Hungary Newsflash Week 46

Macroeconomic projections for the coming years, exployer tax cut package announcement, bakery product price increase, and the foreign expansion plans of the National Stud Farm - The week in Hungarian agriculture

Pastries in a bakery.
Beeld: ©Firas Hassoun
Due to the recent price surge of cereals, the milling industry will also raise their prices in January and bakery products might just see a double digit price increase as well.

EU Commission projects the Hungarian economy to continue its growth trajectory

In their latest macroeconomic forecast, the EU Commission has published their projection for Hungary’s economic figures in the coming years. While the country’s GDP growth (y-o-y) was -4.7% in 2020, 2021 saw a strong upswing with a figure of 7.4% and this rate will gradually decrease to 5.4% in 2022 and 3.2% in 2023.

The rate of inflation is expected to turn around again, it increased from (y-o-y) 3.4% in 2020 to 5.1% in 2021, and this figure is expected to decrease to 4.8% in 2022 and 3.4% in 2023.

The budget balance is expected to continue to come back from deficit – From -8% of the GDP in 2020 and then -7.5% in 2021, to -5.7% in 2022 and then -3.8% in 2023. The gross public debt is also gradually decreasing: In 2020, the figure was 80.1% of the GDP, in 2021 it rested at 79.2%, and in 2022 and 2023, it will reach 77.2% and 76%, respectively.

The country’s current account balance will go into a trough next year. In 2020, the figure was -1.6% of the GDP, in 2021, it was -1.1% and in 2022 this will increase to -2.4% and then the trend will turn around in 2023, with a figure of -1.9%.

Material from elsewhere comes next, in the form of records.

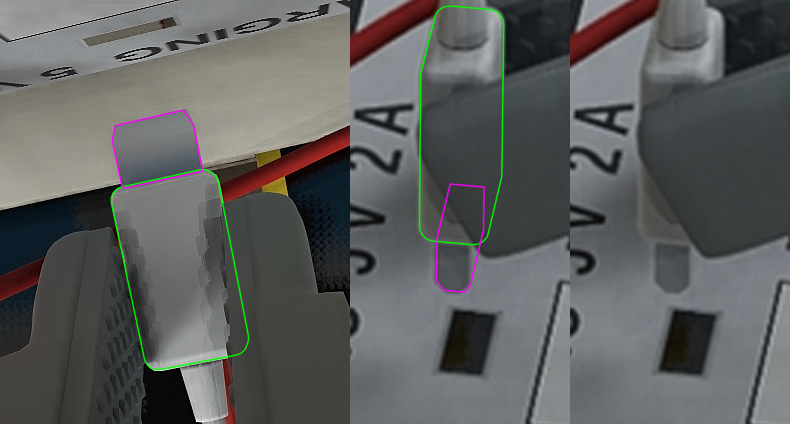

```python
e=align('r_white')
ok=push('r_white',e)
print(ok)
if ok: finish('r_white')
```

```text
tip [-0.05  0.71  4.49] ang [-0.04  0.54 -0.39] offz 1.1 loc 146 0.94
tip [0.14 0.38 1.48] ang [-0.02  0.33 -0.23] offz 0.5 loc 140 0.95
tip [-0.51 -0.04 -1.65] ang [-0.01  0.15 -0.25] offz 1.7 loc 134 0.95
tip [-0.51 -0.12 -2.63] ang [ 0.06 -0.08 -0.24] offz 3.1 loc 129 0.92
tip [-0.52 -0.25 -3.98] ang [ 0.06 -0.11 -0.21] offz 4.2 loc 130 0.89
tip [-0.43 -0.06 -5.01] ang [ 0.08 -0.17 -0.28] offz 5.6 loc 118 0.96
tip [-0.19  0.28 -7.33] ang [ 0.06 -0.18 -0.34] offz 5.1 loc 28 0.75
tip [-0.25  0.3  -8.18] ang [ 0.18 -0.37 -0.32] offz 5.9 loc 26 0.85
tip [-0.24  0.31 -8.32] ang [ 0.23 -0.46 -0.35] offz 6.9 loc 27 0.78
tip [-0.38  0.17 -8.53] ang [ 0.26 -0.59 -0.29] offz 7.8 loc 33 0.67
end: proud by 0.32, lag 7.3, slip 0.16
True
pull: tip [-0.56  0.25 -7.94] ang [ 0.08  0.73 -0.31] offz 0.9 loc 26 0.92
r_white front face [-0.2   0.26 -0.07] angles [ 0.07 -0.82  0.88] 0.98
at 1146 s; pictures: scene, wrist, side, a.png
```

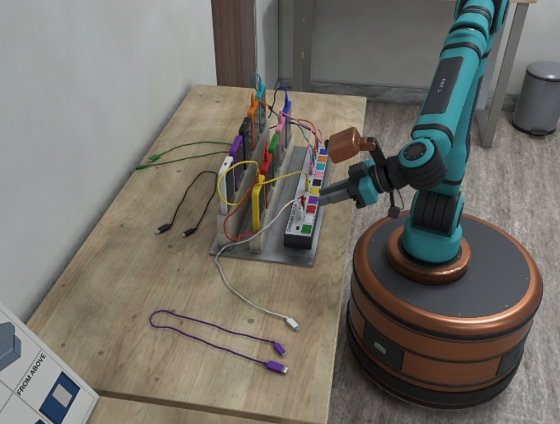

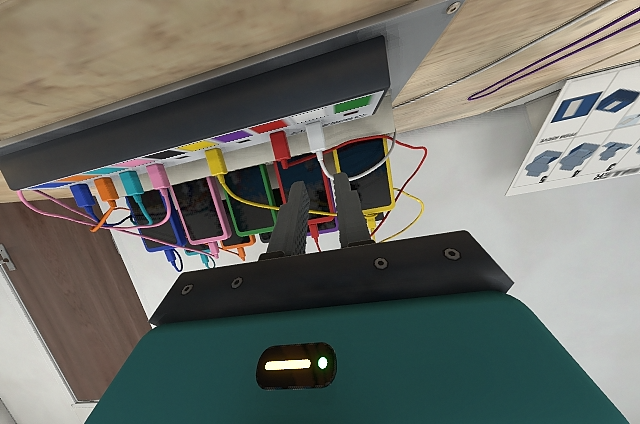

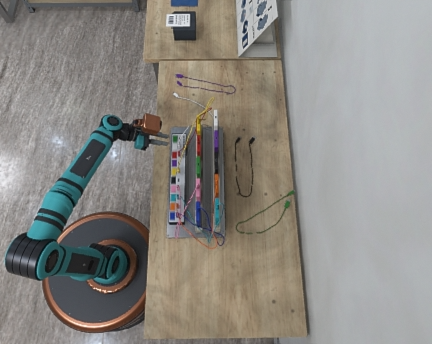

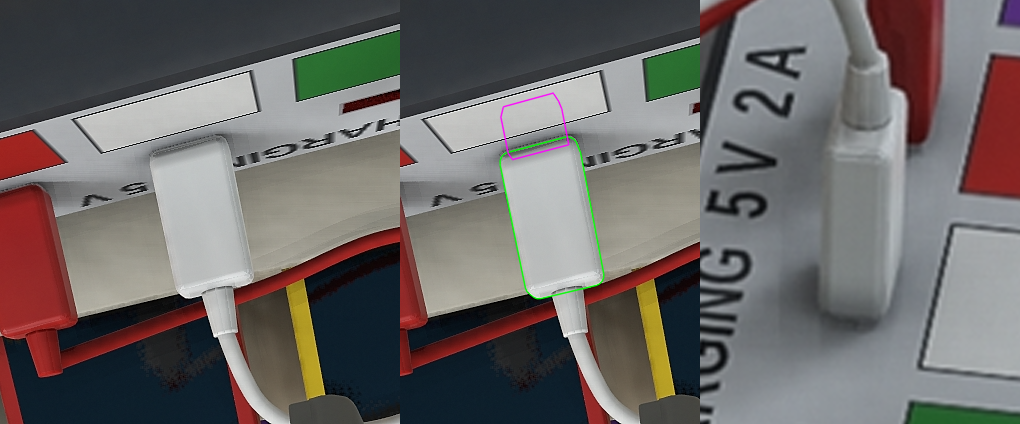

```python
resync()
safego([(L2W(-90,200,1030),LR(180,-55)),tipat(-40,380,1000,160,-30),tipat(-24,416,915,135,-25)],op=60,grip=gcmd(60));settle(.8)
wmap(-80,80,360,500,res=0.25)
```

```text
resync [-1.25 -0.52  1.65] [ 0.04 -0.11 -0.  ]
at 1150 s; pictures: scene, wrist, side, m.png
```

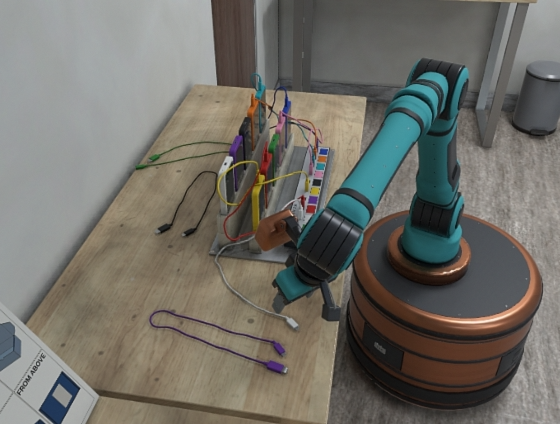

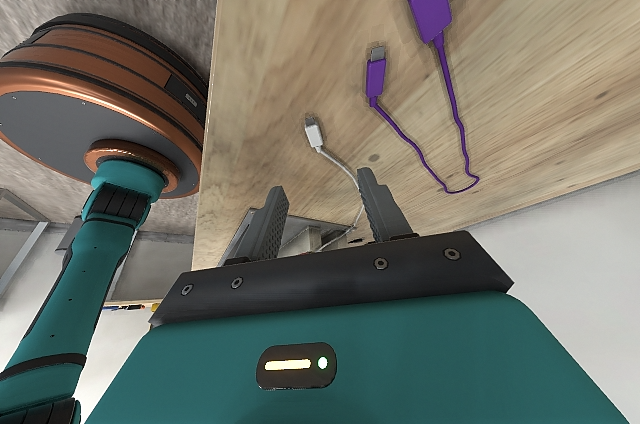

According to analysts, these positive trends are due to the government’s fiscal expansion during the pandemic crisis. Consumption levels are increasing more than expected and investments continue at a steady rate.

Employer tax cuts to be introduced in January

The economic cabinet of the government has greenlit an employment tax reduction package worth €2 billion per year, announced Minister of Finance Mihály Varga on social media last weekend.

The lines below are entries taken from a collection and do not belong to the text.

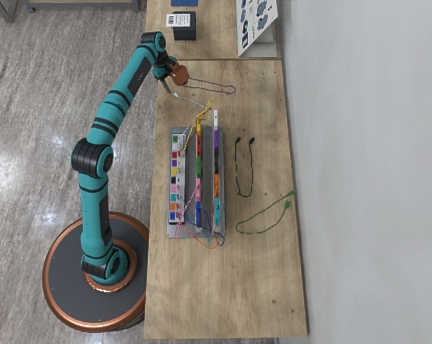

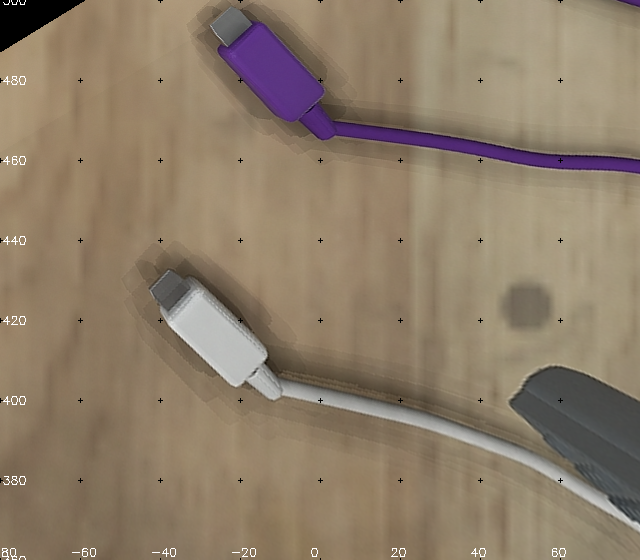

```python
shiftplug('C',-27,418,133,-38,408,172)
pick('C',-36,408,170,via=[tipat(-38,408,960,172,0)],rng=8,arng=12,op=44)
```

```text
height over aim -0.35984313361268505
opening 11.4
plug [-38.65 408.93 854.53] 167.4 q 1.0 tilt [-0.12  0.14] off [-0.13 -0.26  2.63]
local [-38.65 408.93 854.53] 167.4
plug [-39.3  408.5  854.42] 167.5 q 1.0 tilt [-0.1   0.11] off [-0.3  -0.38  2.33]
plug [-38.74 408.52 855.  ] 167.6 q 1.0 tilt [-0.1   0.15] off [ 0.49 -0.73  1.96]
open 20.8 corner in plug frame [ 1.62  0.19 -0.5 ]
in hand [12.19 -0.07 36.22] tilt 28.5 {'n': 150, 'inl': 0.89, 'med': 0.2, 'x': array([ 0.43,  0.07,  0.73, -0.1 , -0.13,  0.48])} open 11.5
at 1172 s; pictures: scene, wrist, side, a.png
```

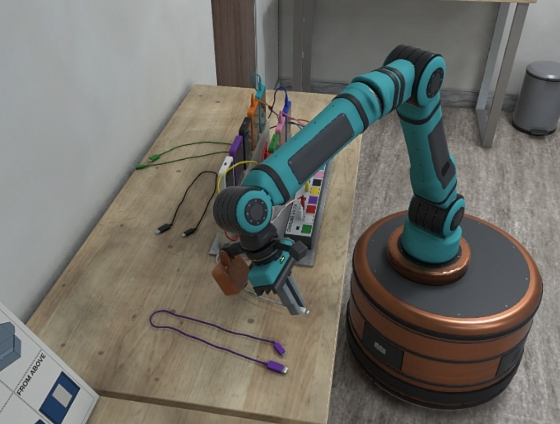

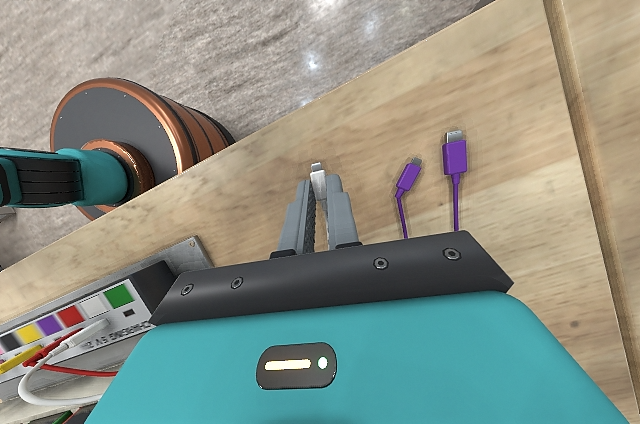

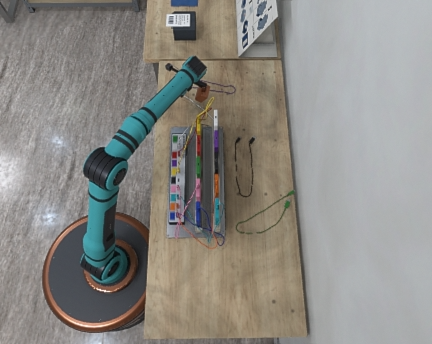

The cuts will decrease employers’ tax and social contribution duties. Starting January 1, 2022, employment social contribution taxes will decrease by 2.5 percentage points and the 1.5% compulsory vocational training contribution will be abolished. The tax rate for small businesses will be reduced to 10%.

The current reduction in local business tax for small and medium-sized enterprises will be extended. This might be a crucial aspect because local business taxes are revenue streams for municipalities, many of whom are already suffering because of the pandemic crisis, primarily, because of income losses in connection with the government’s crisis management measures. With this plan, SMEs will only pay 1% tax in 2022.

Chef working in a restaurant kitchen.
Beeld: ©Pixabay
The new employer tax cut package will decrease the tax and social contribution burdens of SMEs but municipalities will continue to suffer from revenue loss.

Double digit price increase expected for bakery products

In the past few weeks, prices at the commodity market started to drastically climb in the case of cereals and corn, including wheat and maize. The price of these crops has almost doubled - From a relatively constant multi-annual level between €110 to €137.5 per metric ton these prices increased to a level of €247 to €274 per ton.

Dávid Hollósi, manager of the agriculture branch of the banking company Takarékbank has recently commented on this trend in a radio interview by InfoRádió. Mr. Hollósi sees three main factors as the primary culprits behind the price surge: An economic supercycle, the effects of the COVID-19 pandemic and the ongoing energy crisis.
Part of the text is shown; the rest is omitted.